Isn't it interesting what elections do? In an effort to buy votes, governments suddenly start showing empathy with forgotten voters. The UK Conservative Party's plan to cap energy prices is the gimmick in point. Why hasn't the government done something durable to check the rapacious corporate appetite for exploiting consumers and citizens?
The evidence of corporate exploitation, abuses and malpractices is all around us. Here are some examples.
The National Health Service (NHS) is under financial pressure for a number of reasons. One of these is profiteering at a grand scale which deprives many people of essential medicines. In December 2016, the Competition and Markets Authority (CMA) fined pharmaceutical manufacturer Pfizer £84.2 million, and distributor Flynn Pharma £5.2 million for charging excessive prices to the NHS for an anti-epilepsy drug. The fines followed price increases of up to 2,600% overnight after the drug was deliberately de-branded in September 2012. For example, the amount the NHS was charged for 100mg packs of the drug rocketed from £2.83 to £67.50, before reducing to £55. In another example, the CMA found that pharmaceutical company Actavis UK increased the price of 10mg hydrocortisone tablets by over 12,000%. The price of 10mg packs of the drug rose from £0.70 in April 2008 to £88.00 per pack by March 2016.
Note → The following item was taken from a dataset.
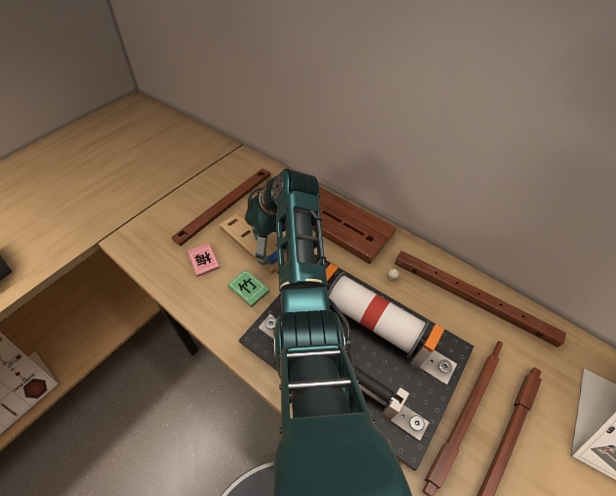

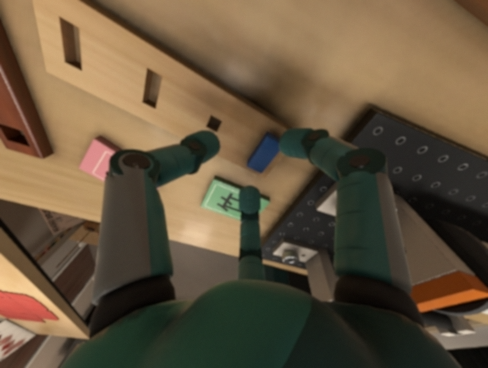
Banks have been serial offenders for nearly half-a-century mis-selling pensions, mortgages, investments and insurances. This has been supplemented by the rigging of the London Inter-Bank Offered Rate (LIBOR), which provides the basis for all interest rates. The rigging enabled banks to make excess profits from every overdraft, loan, mortgage, credit card bill and Private Finance Initiative (PFI) contracts affecting schools, hospitals and care homes. Somewhat belatedly, some banks have been fined and there have even been some prosecutions, but no attempt has been to claw back the profits from rigging or compensate the victims or rigged interest rates.
For ideological reasons, the government privatised the railways in 1997. A key rationale for this was that privatised railways will not need public subsidy. Dream on. Taxpayer subsidies to the rail companies have reached £6 billion per year (including Crossrail), and have roughly trebled in real terms over the last twenty years. Despite record subsidies, passengers face record annual fare increases and UK train fares are the highest in Europe. In some cases UK rail passengers are paying six times more than their European counterparts.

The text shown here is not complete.